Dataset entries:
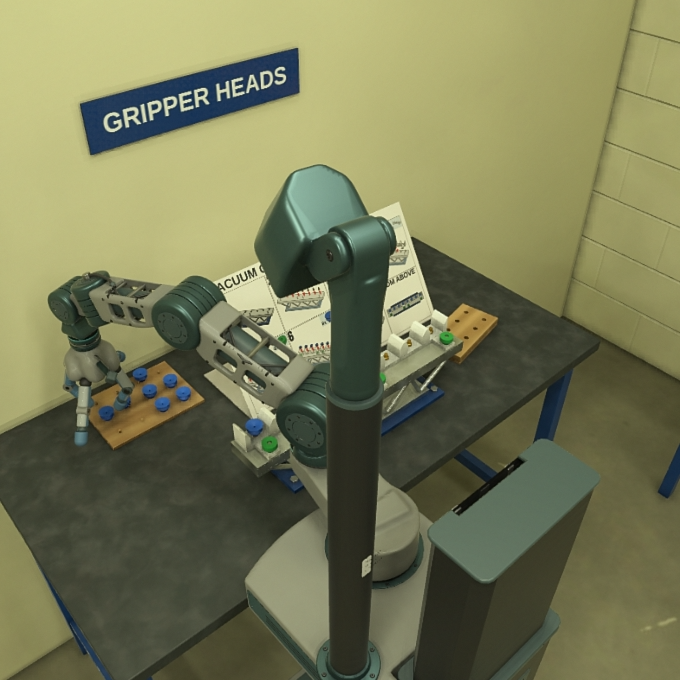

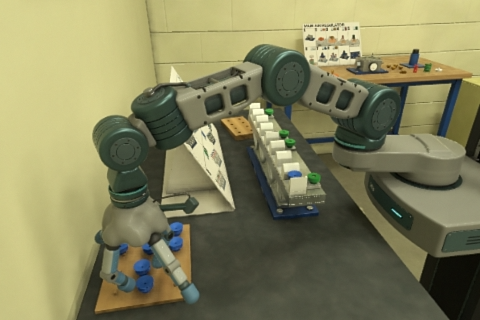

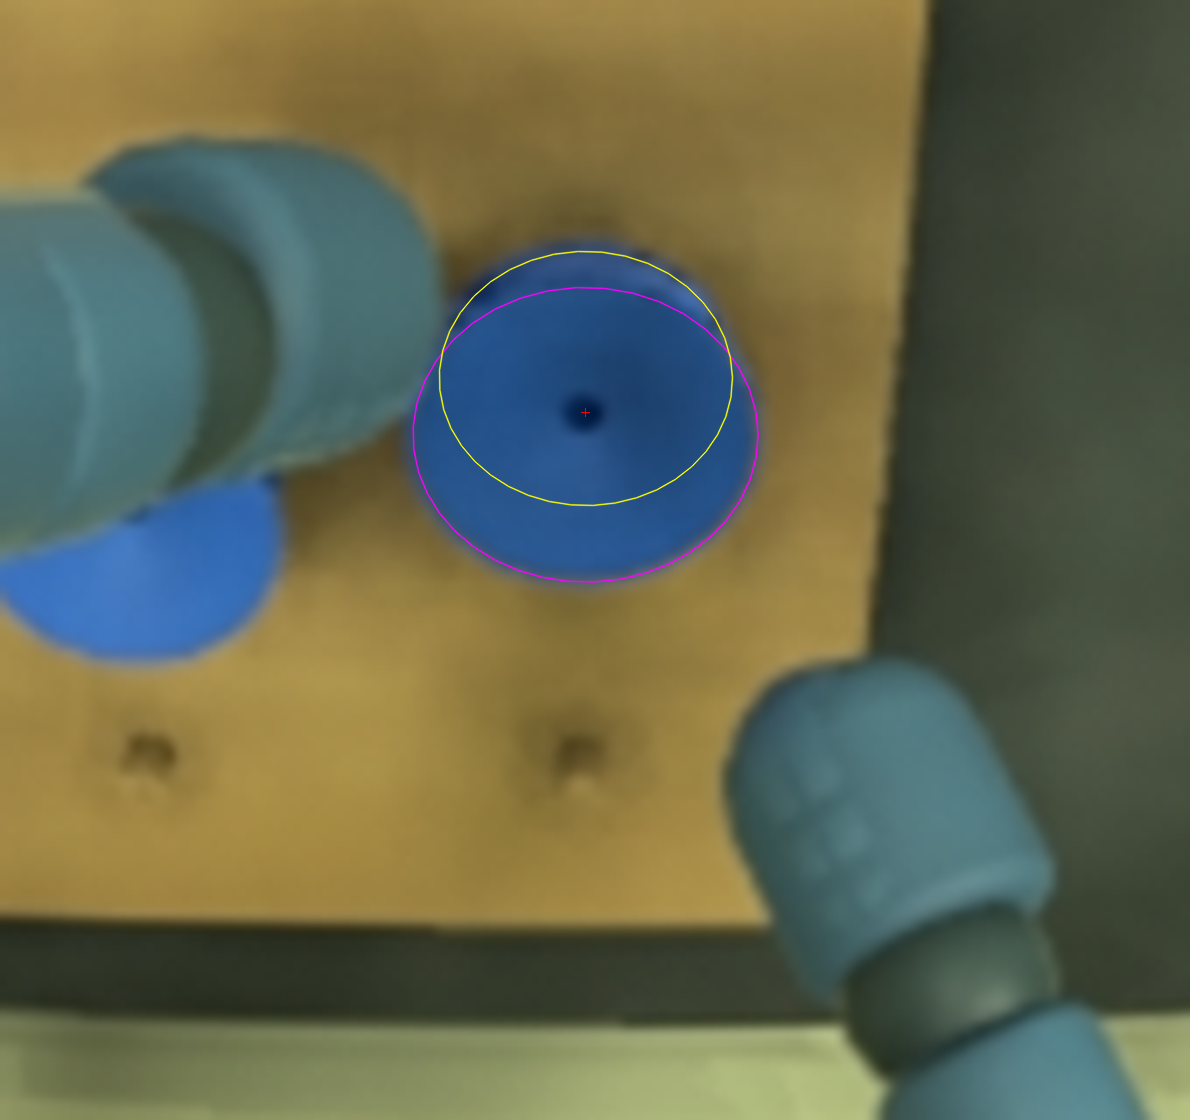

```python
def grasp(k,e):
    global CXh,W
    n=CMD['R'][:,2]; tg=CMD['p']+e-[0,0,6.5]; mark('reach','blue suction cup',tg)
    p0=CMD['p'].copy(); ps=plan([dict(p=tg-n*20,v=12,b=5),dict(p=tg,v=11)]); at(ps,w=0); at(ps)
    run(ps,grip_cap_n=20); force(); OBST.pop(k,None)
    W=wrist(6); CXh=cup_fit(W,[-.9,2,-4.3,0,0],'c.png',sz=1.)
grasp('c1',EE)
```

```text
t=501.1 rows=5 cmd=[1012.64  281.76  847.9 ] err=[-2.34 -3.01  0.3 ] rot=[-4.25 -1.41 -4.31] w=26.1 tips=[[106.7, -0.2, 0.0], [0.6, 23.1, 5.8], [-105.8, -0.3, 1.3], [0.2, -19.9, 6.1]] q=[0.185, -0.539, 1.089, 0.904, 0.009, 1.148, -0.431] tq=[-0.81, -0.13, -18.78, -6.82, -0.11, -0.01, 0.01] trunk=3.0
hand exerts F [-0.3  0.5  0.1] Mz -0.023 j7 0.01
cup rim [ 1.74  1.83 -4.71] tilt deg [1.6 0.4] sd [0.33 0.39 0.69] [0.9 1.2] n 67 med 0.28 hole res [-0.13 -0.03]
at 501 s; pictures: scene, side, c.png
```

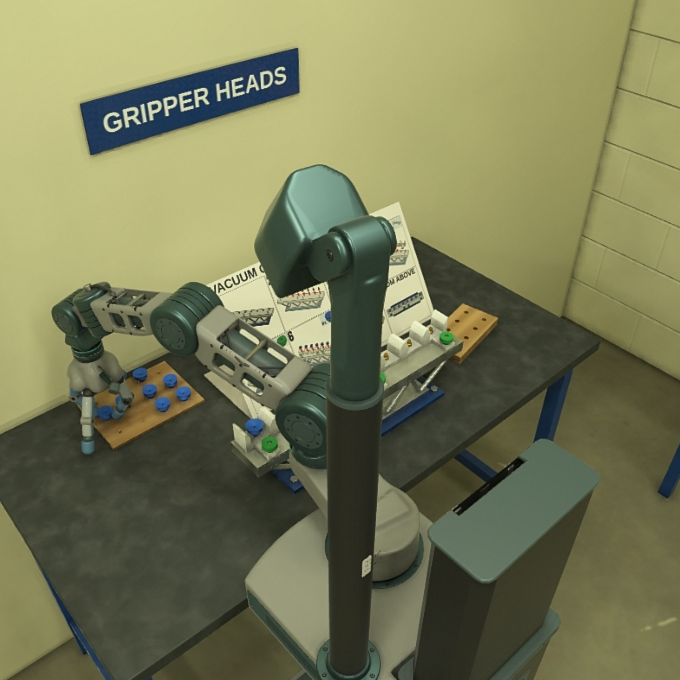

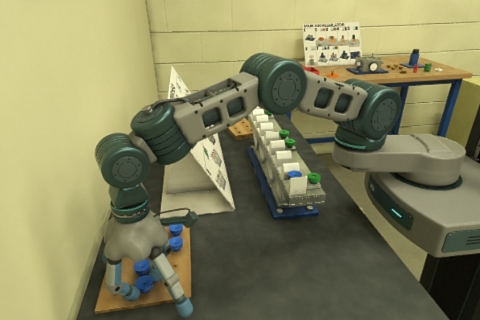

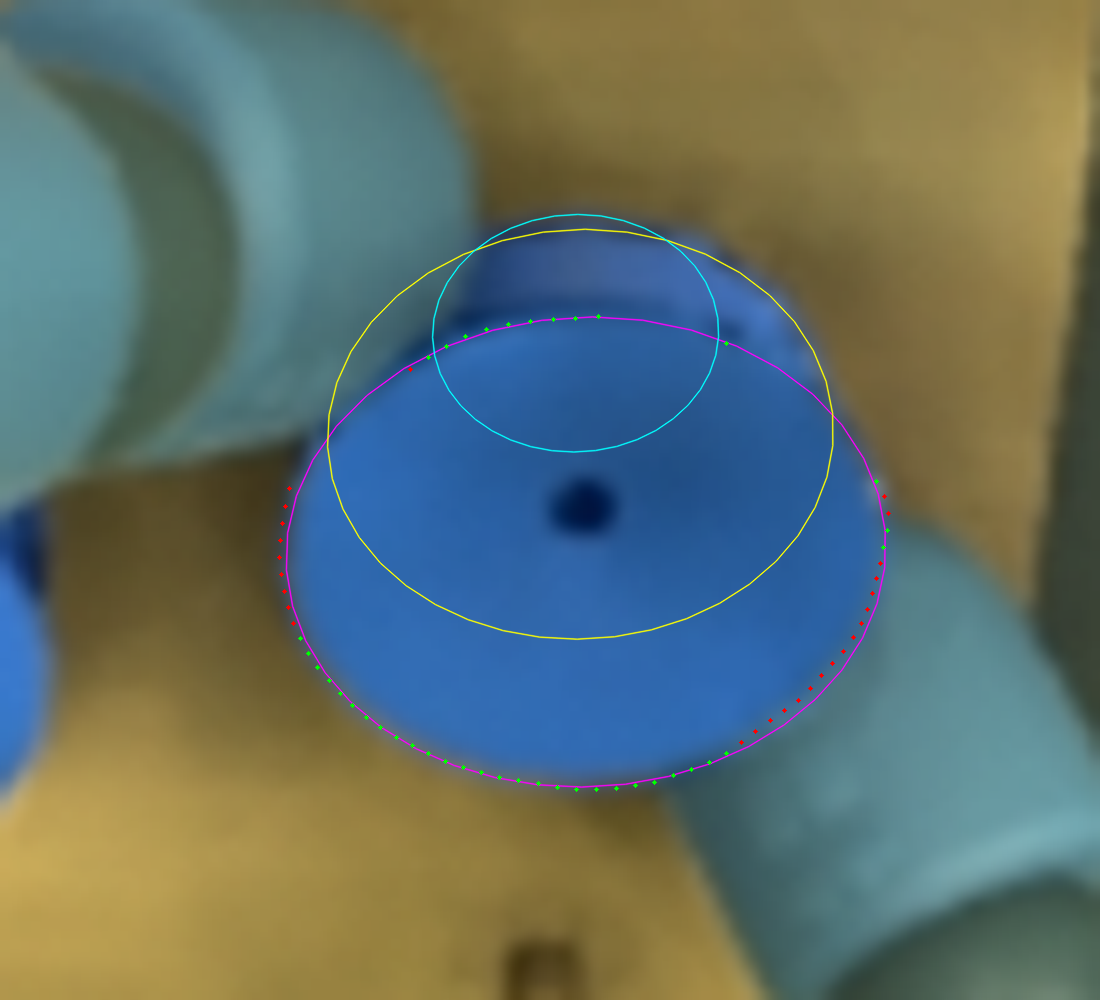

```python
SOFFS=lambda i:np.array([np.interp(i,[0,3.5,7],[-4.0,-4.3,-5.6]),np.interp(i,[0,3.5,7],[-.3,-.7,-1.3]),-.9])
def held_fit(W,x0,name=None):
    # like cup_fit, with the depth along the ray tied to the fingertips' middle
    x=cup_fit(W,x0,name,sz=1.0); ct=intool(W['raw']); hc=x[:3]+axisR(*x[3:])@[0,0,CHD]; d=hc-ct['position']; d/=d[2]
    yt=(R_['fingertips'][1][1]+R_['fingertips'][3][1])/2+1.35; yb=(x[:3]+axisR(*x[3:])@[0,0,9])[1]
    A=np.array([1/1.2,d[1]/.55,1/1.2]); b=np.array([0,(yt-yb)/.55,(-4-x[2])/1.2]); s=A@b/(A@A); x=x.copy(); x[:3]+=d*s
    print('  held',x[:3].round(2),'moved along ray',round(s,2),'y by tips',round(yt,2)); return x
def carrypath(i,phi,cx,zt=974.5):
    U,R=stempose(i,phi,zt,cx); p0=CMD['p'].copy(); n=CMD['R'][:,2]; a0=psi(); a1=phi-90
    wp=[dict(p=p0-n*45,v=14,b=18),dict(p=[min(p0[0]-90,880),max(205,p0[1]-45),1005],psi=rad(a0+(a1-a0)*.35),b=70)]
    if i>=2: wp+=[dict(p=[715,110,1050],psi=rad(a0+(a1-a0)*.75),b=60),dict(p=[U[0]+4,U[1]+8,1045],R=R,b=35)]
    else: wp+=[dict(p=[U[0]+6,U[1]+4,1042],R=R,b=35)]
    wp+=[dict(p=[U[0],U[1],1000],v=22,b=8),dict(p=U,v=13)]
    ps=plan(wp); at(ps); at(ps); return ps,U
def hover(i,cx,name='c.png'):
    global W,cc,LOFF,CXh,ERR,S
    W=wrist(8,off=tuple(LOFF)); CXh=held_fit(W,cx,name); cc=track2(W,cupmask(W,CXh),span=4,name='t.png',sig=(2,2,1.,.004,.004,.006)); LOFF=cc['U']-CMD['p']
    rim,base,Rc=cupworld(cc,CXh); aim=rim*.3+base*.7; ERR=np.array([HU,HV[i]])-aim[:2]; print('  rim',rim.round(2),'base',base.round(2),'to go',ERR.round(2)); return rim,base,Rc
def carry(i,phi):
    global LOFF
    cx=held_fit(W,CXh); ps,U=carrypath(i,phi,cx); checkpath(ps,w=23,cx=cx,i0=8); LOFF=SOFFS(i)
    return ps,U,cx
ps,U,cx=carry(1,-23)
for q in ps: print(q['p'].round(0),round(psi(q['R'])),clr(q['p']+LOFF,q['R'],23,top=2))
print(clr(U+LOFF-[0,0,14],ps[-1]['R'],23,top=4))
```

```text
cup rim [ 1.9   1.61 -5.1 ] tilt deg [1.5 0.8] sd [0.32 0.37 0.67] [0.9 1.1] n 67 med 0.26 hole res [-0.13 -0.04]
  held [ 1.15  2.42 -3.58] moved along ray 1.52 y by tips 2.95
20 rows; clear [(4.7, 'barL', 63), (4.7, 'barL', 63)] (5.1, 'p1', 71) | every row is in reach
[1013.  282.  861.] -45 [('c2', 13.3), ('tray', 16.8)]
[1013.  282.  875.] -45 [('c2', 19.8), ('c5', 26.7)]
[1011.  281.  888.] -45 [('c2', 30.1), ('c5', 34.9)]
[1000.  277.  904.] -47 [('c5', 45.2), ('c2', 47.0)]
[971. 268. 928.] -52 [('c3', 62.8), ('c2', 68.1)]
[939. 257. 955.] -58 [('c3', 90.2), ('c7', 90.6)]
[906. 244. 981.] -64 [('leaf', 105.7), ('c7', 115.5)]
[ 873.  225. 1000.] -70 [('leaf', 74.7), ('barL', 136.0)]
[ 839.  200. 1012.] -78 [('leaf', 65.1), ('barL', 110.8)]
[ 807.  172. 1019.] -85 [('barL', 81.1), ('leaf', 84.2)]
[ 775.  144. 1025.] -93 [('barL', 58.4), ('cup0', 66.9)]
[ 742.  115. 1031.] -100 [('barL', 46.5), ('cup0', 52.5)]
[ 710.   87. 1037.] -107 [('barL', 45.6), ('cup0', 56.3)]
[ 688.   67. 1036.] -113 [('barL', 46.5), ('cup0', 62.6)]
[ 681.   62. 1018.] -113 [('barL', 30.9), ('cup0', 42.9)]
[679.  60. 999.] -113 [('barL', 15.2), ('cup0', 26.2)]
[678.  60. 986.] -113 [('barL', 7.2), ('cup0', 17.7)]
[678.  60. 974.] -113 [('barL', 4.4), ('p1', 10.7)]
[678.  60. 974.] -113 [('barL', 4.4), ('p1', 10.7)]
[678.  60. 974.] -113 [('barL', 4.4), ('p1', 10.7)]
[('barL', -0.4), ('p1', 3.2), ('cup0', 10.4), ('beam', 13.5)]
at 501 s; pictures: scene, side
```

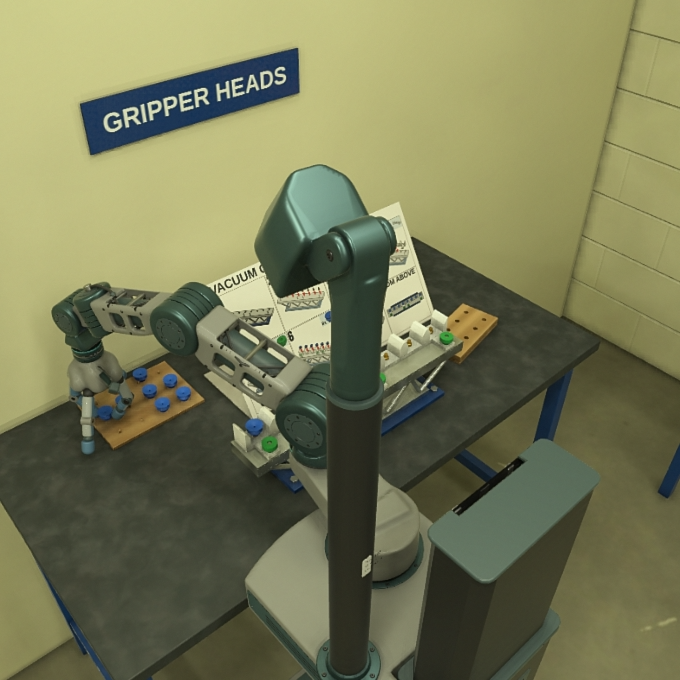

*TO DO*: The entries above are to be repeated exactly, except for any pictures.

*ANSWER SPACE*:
```python
def grasp(k,e):
    global CXh,W
    n=CMD['R'][:,2]; tg=CMD['p']+e-[0,0,6.5]; mark('reach','blue suction cup',tg)
    p0=CMD['p'].copy(); ps=plan([dict(p=tg-n*20,v=12,b=5),dict(p=tg,v=11)]); at(ps,w=0); at(ps)
    run(ps,grip_cap_n=20); force(); OBST.pop(k,None)
    W=wrist(6); CXh=cup_fit(W,[-.9,2,-4.3,0,0],'c.png',sz=1.)
grasp('c1',EE)
```

```text
t=501.1 rows=5 cmd=[1012.64  281.76  847.9 ] err=[-2.34 -3.01  0.3 ] rot=[-4.25 -1.41 -4.31] w=26.1 tips=[[106.7, -0.2, 0.0], [0.6, 23.1, 5.8], [-105.8, -0.3, 1.3], [0.2, -19.9, 6.1]] q=[0.185, -0.539, 1.089, 0.904, 0.009, 1.148, -0.431] tq=[-0.81, -0.13, -18.78, -6.82, -0.11, -0.01, 0.01] trunk=3.0
hand exerts F [-0.3  0.5  0.1] Mz -0.023 j7 0.01
cup rim [ 1.74  1.83 -4.71] tilt deg [1.6 0.4] sd [0.33 0.39 0.69] [0.9 1.2] n 67 med 0.28 hole res [-0.13 -0.03]
at 501 s; pictures: scene, side, c.png
```




```python
SOFFS=lambda i:np.array([np.interp(i,[0,3.5,7],[-4.0,-4.3,-5.6]),np.interp(i,[0,3.5,7],[-.3,-.7,-1.3]),-.9])
def held_fit(W,x0,name=None):
    # like cup_fit, with the depth along the ray tied to the fingertips' middle
    x=cup_fit(W,x0,name,sz=1.0); ct=intool(W['raw']); hc=x[:3]+axisR(*x[3:])@[0,0,CHD]; d=hc-ct['position']; d/=d[2]
    yt=(R_['fingertips'][1][1]+R_['fingertips'][3][1])/2+1.35; yb=(x[:3]+axisR(*x[3:])@[0,0,9])[1]
    A=np.array([1/1.2,d[1]/.55,1/1.2]); b=np.array([0,(yt-yb)/.55,(-4-x[2])/1.2]); s=A@b/(A@A); x=x.copy(); x[:3]+=d*s
    print('  held',x[:3].round(2),'moved along ray',round(s,2),'y by tips',round(yt,2)); return x
def carrypath(i,phi,cx,zt=974.5):
    U,R=stempose(i,phi,zt,cx); p0=CMD['p'].copy(); n=CMD['R'][:,2]; a0=psi(); a1=phi-90
    wp=[dict(p=p0-n*45,v=14,b=18),dict(p=[min(p0[0]-90,880),max(205,p0[1]-45),1005],psi=rad(a0+(a1-a0)*.35),b=70)]
    if i>=2: wp+=[dict(p=[715,110,1050],psi=rad(a0+(a1-a0)*.75),b=60),dict(p=[U[0]+4,U[1]+8,1045],R=R,b=35)]
    else: wp+=[dict(p=[U[0]+6,U[1]+4,1042],R=R,b=35)]
    wp+=[dict(p=[U[0],U[1],1000],v=22,b=8),dict(p=U,v=13)]
    ps=plan(wp); at(ps); at(ps); return ps,U
def hover(i,cx,name='c.png'):
    global W,cc,LOFF,CXh,ERR,S
    W=wrist(8,off=tuple(LOFF)); CXh=held_fit(W,cx,name); cc=track2(W,cupmask(W,CXh),span=4,name='t.png',sig=(2,2,1.,.004,.004,.006)); LOFF=cc['U']-CMD['p']
    rim,base,Rc=cupworld(cc,CXh); aim=rim*.3+base*.7; ERR=np.array([HU,HV[i]])-aim[:2]; print('  rim',rim.round(2),'base',base.round(2),'to go',ERR.round(2)); return rim,base,Rc
def carry(i,phi):
    global LOFF
    cx=held_fit(W,CXh); ps,U=carrypath(i,phi,cx); checkpath(ps,w=23,cx=cx,i0=8); LOFF=SOFFS(i)
    return ps,U,cx
ps,U,cx=carry(1,-23)
for q in ps: print(q['p'].round(0),round(psi(q['R'])),clr(q['p']+LOFF,q['R'],23,top=2))
print(clr(U+LOFF-[0,0,14],ps[-1]['R'],23,top=4))
```

```text
cup rim [ 1.9   1.61 -5.1 ] tilt deg [1.5 0.8] sd [0.32 0.37 0.67] [0.9 1.1] n 67 med 0.26 hole res [-0.13 -0.04]
  held [ 1.15  2.42 -3.58] moved along ray 1.52 y by tips 2.95
20 rows; clear [(4.7, 'barL', 63), (4.7, 'barL', 63)] (5.1, 'p1', 71) | every row is in reach
[1013.  282.  861.] -45 [('c2', 13.3), ('tray', 16.8)]
[1013.  282.  875.] -45 [('c2', 19.8), ('c5', 26.7)]
[1011.  281.  888.] -45 [('c2', 30.1), ('c5', 34.9)]
[1000.  277.  904.] -47 [('c5', 45.2), ('c2', 47.0)]
[971. 268. 928.] -52 [('c3', 62.8), ('c2', 68.1)]
[939. 257. 955.] -58 [('c3', 90.2), ('c7', 90.6)]
[906. 244. 981.] -64 [('leaf', 105.7), ('c7', 115.5)]
[ 873.  225. 1000.] -70 [('leaf', 74.7), ('barL', 136.0)]
[ 839.  200. 1012.] -78 [('leaf', 65.1), ('barL', 110.8)]
[ 807.  172. 1019.] -85 [('barL', 81.1), ('leaf', 84.2)]
[ 775.  144. 1025.] -93 [('barL', 58.4), ('cup0', 66.9)]
[ 742.  115. 1031.] -100 [('barL', 46.5), ('cup0', 52.5)]
[ 710.   87. 1037.] -107 [('barL', 45.6), ('cup0', 56.3)]
[ 688.   67. 1036.] -113 [('barL', 46.5), ('cup0', 62.6)]
[ 681.   62. 1018.] -113 [('barL', 30.9), ('cup0', 42.9)]
[679.  60. 999.] -113 [('barL', 15.2), ('cup0', 26.2)]
[678.  60. 986.] -113 [('barL', 7.2), ('cup0', 17.7)]
[678.  60. 974.] -113 [('barL', 4.4), ('p1', 10.7)]
[678.  60. 974.] -113 [('barL', 4.4), ('p1', 10.7)]
[678.  60. 974.] -113 [('barL', 4.4), ('p1', 10.7)]
[('barL', -0.4), ('p1', 3.2), ('cup0', 10.4), ('beam', 13.5)]
at 501 s; pictures: scene, side
```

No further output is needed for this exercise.